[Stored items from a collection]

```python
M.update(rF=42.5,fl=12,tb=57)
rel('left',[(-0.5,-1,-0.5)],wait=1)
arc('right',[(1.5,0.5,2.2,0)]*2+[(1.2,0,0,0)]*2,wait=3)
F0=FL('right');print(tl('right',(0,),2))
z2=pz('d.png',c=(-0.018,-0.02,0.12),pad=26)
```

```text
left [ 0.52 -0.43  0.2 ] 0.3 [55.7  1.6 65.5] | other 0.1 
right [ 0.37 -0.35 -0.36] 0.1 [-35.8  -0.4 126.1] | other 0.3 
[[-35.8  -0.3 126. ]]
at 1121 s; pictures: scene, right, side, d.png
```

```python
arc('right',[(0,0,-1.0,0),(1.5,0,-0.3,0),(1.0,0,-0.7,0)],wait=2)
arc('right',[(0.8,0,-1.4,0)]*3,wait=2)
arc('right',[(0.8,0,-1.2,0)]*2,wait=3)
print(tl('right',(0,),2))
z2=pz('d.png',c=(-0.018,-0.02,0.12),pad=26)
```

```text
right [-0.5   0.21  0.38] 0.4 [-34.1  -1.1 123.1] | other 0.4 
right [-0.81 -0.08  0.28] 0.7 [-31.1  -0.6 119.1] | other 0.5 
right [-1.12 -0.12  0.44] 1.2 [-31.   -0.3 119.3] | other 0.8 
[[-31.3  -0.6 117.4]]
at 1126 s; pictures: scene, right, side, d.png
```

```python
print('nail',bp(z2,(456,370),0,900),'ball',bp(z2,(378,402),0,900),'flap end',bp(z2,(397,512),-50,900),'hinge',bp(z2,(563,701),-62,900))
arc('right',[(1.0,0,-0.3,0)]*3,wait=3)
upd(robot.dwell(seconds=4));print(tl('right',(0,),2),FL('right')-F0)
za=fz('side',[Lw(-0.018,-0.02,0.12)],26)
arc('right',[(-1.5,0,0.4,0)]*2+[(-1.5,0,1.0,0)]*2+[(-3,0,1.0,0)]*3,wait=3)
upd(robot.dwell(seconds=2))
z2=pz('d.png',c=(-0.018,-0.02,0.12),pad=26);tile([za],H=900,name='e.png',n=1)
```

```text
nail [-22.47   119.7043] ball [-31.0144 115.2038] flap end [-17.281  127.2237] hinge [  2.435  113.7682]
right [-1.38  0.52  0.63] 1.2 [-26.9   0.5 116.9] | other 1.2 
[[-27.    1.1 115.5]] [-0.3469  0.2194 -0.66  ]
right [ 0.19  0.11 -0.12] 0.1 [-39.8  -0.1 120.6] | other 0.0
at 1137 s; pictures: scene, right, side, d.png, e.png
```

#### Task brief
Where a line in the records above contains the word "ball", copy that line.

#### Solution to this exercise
print('nail',bp(z2,(456,370),0,900),'ball',bp(z2,(378,402),0,900),'flap end',bp(z2,(397,512),-50,900),'hinge',bp(z2,(563,701),-62,900))
nail [-22.47   119.7043] ball [-31.0144 115.2038] flap end [-17.281  127.2237] hinge [  2.435  113.7682]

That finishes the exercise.